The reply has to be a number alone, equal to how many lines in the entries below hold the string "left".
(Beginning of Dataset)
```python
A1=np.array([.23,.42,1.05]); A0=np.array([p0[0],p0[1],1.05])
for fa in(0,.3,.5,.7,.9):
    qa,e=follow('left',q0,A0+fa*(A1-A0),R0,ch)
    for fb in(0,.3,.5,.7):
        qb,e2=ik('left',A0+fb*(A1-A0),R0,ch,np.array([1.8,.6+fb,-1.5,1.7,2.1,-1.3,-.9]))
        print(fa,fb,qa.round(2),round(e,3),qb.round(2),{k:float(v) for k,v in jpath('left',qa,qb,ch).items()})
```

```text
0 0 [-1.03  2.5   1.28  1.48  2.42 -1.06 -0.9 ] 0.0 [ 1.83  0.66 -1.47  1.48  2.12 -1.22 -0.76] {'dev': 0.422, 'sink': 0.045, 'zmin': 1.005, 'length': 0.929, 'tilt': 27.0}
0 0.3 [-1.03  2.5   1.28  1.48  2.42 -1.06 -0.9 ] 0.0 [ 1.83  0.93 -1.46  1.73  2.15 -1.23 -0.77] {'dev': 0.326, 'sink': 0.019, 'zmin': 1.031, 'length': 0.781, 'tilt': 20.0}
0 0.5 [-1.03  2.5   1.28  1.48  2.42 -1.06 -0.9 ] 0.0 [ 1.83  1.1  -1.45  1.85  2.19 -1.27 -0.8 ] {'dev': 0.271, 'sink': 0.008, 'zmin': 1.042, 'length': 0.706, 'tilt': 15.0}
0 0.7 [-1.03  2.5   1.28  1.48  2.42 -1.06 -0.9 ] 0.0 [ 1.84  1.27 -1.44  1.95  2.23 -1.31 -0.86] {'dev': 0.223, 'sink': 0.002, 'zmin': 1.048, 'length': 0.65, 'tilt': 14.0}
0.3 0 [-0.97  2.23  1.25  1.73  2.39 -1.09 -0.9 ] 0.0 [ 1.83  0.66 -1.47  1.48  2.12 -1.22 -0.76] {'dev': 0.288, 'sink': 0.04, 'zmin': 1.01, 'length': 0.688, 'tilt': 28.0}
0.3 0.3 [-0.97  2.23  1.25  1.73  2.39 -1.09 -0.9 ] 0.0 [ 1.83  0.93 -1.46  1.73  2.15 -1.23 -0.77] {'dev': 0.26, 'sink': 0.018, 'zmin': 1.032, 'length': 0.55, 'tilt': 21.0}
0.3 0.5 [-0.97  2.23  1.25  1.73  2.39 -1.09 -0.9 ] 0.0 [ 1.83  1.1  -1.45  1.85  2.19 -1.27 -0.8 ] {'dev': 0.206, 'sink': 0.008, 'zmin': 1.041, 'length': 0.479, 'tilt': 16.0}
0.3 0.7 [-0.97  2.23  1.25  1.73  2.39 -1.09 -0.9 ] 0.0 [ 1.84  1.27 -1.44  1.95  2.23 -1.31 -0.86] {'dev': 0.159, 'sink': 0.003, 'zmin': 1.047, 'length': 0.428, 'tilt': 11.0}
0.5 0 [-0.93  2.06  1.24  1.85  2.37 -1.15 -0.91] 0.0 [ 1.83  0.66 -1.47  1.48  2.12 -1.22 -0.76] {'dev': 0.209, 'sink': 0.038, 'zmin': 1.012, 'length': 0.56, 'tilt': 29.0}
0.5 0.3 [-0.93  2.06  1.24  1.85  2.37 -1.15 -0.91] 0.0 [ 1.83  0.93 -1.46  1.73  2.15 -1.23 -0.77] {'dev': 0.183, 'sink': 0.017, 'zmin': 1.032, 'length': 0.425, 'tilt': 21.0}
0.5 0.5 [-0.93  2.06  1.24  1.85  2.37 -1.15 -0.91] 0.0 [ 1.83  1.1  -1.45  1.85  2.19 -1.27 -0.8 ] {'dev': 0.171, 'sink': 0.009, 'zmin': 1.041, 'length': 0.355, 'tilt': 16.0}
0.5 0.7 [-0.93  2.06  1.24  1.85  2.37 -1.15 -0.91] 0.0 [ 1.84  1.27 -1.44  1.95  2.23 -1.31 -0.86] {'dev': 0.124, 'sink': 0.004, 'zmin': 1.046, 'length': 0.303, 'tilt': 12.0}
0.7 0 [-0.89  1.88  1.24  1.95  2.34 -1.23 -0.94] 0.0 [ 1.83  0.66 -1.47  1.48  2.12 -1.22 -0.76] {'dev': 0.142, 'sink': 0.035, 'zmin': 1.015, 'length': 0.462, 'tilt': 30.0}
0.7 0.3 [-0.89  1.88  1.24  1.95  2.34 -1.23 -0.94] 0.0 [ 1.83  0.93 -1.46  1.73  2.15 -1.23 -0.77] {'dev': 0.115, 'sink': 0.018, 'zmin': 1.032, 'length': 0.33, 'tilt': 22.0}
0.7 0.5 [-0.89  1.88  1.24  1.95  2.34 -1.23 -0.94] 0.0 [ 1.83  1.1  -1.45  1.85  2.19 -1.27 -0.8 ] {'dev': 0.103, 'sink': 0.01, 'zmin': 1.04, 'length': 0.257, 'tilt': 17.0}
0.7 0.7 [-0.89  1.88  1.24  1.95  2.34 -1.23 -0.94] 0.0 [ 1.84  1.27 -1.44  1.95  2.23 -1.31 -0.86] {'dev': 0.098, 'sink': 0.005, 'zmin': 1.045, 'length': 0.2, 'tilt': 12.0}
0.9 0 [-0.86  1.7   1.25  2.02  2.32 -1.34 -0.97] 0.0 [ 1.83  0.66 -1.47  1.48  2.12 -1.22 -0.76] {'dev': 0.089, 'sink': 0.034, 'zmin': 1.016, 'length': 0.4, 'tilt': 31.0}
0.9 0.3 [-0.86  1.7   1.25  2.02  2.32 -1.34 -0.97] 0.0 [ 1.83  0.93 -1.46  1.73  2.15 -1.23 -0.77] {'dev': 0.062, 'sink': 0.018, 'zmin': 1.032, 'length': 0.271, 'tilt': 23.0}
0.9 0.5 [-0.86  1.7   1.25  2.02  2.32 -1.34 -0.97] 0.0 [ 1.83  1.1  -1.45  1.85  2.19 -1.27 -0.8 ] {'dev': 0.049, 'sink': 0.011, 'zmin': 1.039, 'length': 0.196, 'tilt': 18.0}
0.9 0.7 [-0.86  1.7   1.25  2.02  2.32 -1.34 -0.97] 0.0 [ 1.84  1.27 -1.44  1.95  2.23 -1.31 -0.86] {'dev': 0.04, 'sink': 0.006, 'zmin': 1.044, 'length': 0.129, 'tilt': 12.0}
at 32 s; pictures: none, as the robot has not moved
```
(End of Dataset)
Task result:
3